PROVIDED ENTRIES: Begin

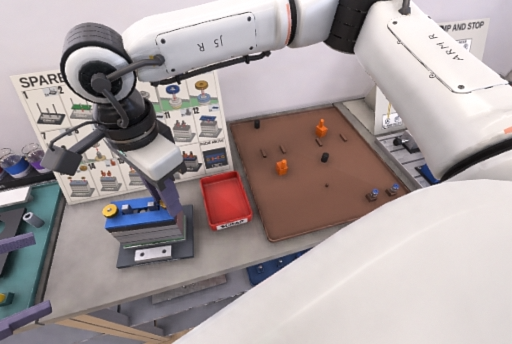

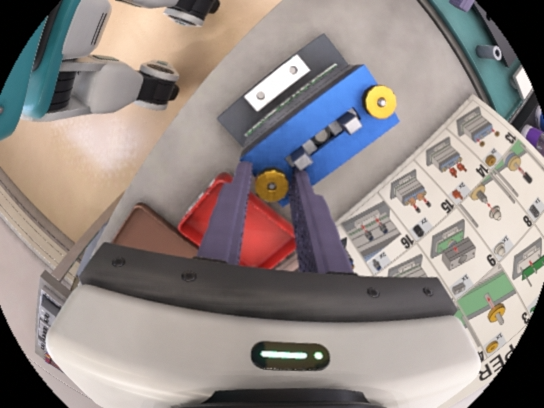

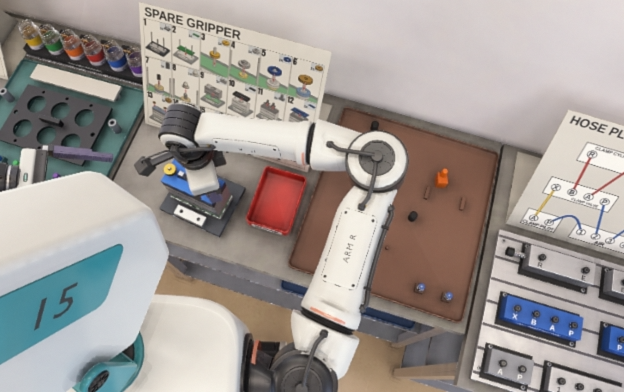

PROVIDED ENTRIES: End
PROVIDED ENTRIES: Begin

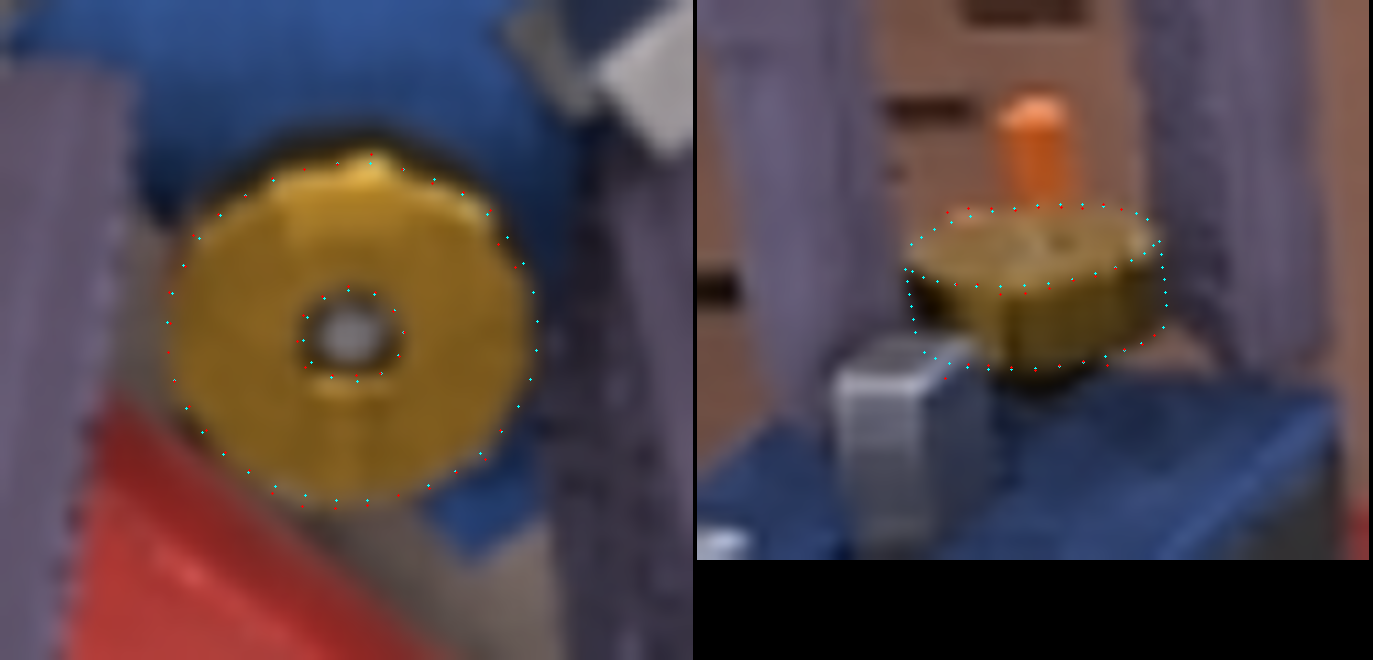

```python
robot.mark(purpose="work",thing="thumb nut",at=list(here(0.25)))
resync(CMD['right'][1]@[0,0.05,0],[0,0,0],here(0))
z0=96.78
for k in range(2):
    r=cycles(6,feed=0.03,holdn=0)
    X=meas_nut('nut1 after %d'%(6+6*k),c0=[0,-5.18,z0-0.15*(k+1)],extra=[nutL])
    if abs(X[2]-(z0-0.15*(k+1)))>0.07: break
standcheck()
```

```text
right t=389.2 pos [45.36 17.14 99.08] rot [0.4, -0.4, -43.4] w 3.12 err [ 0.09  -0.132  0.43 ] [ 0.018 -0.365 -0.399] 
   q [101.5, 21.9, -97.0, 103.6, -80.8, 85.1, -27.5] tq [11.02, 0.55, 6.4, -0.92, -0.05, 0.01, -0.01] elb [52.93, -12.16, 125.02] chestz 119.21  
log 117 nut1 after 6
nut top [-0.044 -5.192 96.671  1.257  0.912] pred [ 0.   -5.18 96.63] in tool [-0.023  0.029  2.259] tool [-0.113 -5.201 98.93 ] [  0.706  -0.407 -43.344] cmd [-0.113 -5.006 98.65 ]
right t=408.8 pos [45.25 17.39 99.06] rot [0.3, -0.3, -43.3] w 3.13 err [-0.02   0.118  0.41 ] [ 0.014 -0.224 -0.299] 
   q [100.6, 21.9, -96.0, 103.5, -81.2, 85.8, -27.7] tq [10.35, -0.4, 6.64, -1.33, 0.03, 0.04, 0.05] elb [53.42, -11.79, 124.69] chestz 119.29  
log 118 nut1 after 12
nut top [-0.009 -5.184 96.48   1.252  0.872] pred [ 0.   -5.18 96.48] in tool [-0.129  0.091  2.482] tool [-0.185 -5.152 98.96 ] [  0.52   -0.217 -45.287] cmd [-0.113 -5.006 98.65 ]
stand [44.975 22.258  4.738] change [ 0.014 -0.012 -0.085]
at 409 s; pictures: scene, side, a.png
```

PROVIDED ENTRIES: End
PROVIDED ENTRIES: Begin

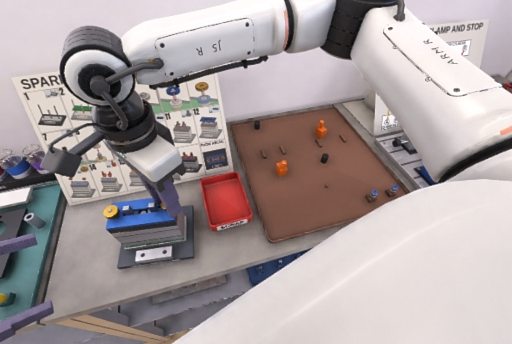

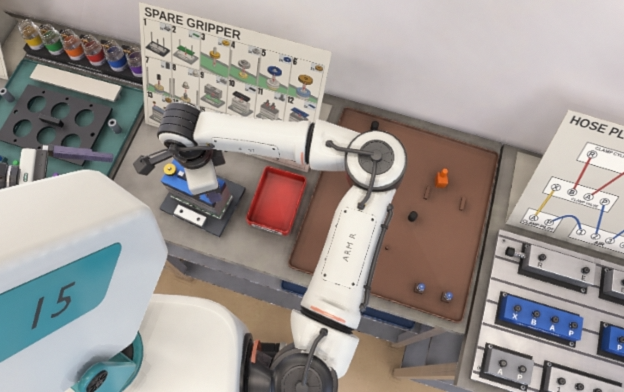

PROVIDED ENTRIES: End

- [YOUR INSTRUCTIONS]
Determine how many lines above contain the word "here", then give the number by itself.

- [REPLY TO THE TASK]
2